Olá Liz! Descobri seu blog por acaso, pois sou interessada nas questões lacanianas (faço análise com um analista lacaniano há 5 anos) e, a partir das suas observações em relação ao filme, fui assistir Habemus Papam. Eu já tinha visto do Nanni Moretti "O quarto do filho" e gostei muito da nova obra do diretor e das suas considerações sobre a psicanálise nele. Achei interessante o papa ser eleito e apresentar a crise justamente no momento de representar o papel que ele vinha representando em escala menor já, mas não pôde mais diante de uma multidão e diante do peso de vestir as vestimentas (literal e metaforicamente falando) de um papa. Eis que ele descobre que desejou sempre ser ator. Ele não passou por um processo psicanalítico tradicional, mas de certa forma, se libertou de sua máscara, você não acha?! Minha pergunta é: seria possível alguém se libertar do desejo "do outro" e ir ao encontro íntimo e profundo de seus desejos verdadeiros não estando em processo analítico? Grande abraço.
ResponderExcluirOi! Não sei seu nome, mas pelo seu comentário, fica explìcito que está causada pela psicanálise.
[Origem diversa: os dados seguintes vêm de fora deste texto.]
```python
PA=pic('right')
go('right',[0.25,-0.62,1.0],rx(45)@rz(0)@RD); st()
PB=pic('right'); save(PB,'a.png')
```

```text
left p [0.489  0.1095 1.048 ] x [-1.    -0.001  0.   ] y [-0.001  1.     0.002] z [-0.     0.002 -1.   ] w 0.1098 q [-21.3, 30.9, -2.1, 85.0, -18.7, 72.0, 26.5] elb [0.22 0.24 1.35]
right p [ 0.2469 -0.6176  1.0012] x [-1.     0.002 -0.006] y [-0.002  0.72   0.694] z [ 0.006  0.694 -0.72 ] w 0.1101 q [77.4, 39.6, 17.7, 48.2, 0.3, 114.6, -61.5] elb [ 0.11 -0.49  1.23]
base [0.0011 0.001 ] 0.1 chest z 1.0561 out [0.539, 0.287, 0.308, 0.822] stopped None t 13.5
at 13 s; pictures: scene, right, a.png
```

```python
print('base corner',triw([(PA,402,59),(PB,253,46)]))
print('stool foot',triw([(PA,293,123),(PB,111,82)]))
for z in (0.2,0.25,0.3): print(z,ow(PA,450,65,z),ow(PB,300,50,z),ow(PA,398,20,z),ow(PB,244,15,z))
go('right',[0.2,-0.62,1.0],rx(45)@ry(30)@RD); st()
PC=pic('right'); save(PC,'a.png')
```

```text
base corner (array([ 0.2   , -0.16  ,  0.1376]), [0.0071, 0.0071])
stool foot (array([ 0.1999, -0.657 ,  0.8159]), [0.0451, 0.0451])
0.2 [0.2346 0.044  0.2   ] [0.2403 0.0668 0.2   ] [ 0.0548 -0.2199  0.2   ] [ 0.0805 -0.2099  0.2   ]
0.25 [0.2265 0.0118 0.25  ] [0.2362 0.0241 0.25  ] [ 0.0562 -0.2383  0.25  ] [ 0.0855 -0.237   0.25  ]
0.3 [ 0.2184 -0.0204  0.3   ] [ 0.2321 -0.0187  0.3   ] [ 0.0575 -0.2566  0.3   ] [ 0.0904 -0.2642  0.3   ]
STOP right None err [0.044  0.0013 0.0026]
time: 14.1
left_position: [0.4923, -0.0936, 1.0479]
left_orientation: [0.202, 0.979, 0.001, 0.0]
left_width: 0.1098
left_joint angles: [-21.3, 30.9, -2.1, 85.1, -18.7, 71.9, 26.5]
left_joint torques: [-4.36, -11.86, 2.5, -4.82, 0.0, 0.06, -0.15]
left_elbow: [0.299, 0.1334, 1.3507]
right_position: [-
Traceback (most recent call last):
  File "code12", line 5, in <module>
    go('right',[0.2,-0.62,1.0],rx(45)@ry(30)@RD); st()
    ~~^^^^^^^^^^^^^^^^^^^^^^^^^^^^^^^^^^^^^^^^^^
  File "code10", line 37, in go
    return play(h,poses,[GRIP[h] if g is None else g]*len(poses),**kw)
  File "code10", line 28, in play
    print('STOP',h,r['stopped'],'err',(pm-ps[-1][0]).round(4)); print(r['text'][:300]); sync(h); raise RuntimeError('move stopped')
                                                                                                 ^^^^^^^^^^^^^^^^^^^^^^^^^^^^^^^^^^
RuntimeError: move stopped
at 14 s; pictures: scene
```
ExcluirVou te responder algo breve. Sua questão me parece ter mais relação com o seu tratamento psicanalítico.
O desejo, é evanescente. Ou seja, não pegamos, não vimos. Chegamos perto dele e ele some. O que queremos de fato?
O desejo não é nem verdadeiro, nem falso. É algo da ordem de um saber inconsciente sobre o que nos causa. Qual é sua causa?
O outro é motivo de angústia sempre. Queremos ser amados, desejados. Nos aprisionamos neste circuito do engodo amoroso.
O processo analítico não é fácil. É caro, custoso, muitas vezes doloroso.
Porém, exige do analisante uma posição á respeito do quanto um sujeito pode se responsabilizar pelo seu gozo e do quanto ele pode sustentar seu desejo.
A psicanálise é da ordem de uma ética e não de uma moral.
A verdade existe na condição de semi-dito. Da mesma forma que não há uma verdade absoluta, não há um desejo absoluto...
Olá Liz! Obrigada pela resposta. Meu nome é Laís. Gostei do que escreveu, assim como gosto do que você posta no seu blog. Continuarei acompanhando. Grande abraço!
ExcluirOi Laís!
ResponderExcluirQue bom que gostou, que gosta.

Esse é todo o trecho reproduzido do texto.